△ビートルから見た曇りの博多湾 (2005年12月30日)
外国語を翻訳する場合、時として「言葉」ではなく「生活文化」を
翻訳しなければならない場合がある。
例えば、博多港とプサン港を行き来する「ビートル」号のトイレには、
このような張り紙がしてある。
△ビートルの便所の中の張り紙
一見、何の変哲もない張り紙だが、韓国語を読んでみると
사용하신 휴지는 변기에 넣어 주십시오.
(御使用になったトイレットペーパーは便器にお流し下さい)
と書かれている。これは、上下の日本語や英語の訳としては
全く間違った翻訳だと言えるだろう。
しかし、一般的にトイレットペーパーを水洗便器に捨てる習慣の
ない韓国人客向けの張り紙としては「正しい」のである。
また同時に、乗務員にとっては、おそらく切実な「願い」でも
あるだろう。
韓国では、一般的に便器のつまりを防ぐためにトイレットペーパーを
ゴミ箱に捨てるという習慣がある。この習慣は単に便宜的な
ものではなく、かなり強度な生活習慣と見ていい。
その証拠に、同じく玄界灘を往復している韓国の高速船「コビー」の
便所には、便器の紙詰まりの心配など全くないにも関わらず、
狭い空間の前後左右に日本語で「トイレットペーパーは便器に
流さずゴミ箱に捨ててください」という趣旨の注意書きが
なされていた。
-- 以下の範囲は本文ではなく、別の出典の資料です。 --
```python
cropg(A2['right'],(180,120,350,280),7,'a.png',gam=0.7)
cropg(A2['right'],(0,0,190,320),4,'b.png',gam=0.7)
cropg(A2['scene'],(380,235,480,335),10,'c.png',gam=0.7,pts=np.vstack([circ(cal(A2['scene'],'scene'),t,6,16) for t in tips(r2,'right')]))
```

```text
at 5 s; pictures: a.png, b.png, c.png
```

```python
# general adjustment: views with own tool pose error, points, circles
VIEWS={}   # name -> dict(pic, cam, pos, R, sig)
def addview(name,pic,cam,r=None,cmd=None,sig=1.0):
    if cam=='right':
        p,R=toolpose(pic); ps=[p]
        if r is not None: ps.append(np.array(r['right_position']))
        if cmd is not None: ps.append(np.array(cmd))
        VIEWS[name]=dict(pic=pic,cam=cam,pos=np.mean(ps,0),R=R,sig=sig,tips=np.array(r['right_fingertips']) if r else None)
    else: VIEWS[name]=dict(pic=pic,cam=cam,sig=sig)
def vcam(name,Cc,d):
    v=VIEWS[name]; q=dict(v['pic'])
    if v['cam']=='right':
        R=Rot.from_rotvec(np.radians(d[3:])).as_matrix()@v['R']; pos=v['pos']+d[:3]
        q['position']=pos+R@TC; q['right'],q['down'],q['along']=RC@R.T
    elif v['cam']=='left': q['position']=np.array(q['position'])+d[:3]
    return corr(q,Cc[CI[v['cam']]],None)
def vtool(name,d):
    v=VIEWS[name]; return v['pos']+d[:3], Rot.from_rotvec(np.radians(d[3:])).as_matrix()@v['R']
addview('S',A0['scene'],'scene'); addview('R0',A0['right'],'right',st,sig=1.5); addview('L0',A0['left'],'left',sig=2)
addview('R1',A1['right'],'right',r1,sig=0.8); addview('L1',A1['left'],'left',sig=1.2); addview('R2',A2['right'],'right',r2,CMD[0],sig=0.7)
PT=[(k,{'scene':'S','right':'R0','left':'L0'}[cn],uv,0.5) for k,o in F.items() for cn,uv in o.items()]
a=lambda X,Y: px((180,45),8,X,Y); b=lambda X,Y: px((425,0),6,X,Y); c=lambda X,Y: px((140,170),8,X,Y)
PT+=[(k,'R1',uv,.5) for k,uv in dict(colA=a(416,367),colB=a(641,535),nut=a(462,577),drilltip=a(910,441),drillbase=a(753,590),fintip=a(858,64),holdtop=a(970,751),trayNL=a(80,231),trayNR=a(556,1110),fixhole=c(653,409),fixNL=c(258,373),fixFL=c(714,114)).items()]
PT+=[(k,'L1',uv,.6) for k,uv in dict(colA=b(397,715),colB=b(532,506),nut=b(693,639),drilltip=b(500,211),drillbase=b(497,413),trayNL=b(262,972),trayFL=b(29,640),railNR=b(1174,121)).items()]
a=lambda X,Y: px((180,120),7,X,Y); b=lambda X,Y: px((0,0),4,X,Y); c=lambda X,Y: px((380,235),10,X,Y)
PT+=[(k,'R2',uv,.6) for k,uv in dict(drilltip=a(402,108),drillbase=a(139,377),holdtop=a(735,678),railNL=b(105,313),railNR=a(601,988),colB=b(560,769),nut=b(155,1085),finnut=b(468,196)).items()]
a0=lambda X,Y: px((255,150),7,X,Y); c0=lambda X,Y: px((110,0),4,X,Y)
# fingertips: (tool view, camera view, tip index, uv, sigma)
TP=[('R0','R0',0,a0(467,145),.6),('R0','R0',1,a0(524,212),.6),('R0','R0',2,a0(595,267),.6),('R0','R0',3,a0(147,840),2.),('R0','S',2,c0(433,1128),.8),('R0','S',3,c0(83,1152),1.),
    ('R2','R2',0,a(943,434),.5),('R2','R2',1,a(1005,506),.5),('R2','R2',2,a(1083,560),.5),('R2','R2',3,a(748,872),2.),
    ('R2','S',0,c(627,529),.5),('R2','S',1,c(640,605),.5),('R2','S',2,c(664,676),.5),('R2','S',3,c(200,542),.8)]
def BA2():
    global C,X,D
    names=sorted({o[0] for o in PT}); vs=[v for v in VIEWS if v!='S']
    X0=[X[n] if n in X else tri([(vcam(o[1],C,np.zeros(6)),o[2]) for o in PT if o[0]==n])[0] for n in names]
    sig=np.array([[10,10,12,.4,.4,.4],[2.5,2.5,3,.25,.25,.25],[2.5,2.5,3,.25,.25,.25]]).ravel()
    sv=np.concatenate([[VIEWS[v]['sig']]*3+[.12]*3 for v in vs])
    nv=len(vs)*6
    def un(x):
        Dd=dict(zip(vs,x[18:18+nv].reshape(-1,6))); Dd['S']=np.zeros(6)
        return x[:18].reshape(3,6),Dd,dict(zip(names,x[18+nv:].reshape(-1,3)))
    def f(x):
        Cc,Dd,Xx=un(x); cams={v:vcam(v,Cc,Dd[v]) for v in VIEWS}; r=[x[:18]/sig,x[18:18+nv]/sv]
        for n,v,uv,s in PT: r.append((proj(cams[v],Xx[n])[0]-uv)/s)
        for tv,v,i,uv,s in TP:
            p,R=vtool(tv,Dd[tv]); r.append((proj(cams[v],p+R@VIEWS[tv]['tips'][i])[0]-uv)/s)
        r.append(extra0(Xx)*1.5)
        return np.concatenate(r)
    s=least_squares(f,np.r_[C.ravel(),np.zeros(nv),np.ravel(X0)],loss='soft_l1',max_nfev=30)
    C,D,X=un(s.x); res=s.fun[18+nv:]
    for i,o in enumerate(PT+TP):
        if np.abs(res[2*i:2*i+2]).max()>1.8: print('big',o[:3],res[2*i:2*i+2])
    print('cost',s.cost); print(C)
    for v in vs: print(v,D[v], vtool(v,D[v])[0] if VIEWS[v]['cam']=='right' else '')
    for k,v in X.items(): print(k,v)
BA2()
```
(現在の状況は未確認)
おそらく、そうした注意書きに従う日本人客は限りなく「0」に
近いのではないかと思われるが、一部の韓国人からすれば、
便器にペーパーを流す日本人(その他の外国人)の習慣が
「許せない」という意識レベルにまで達しているのではないかと
思われる。
△博多港に接岸したビートル号
外国語は時として、背景にある生活習慣まで含めて「文化」訳
しなければならない。
そんなことを考えながらビートルを降りた「オタク」であった。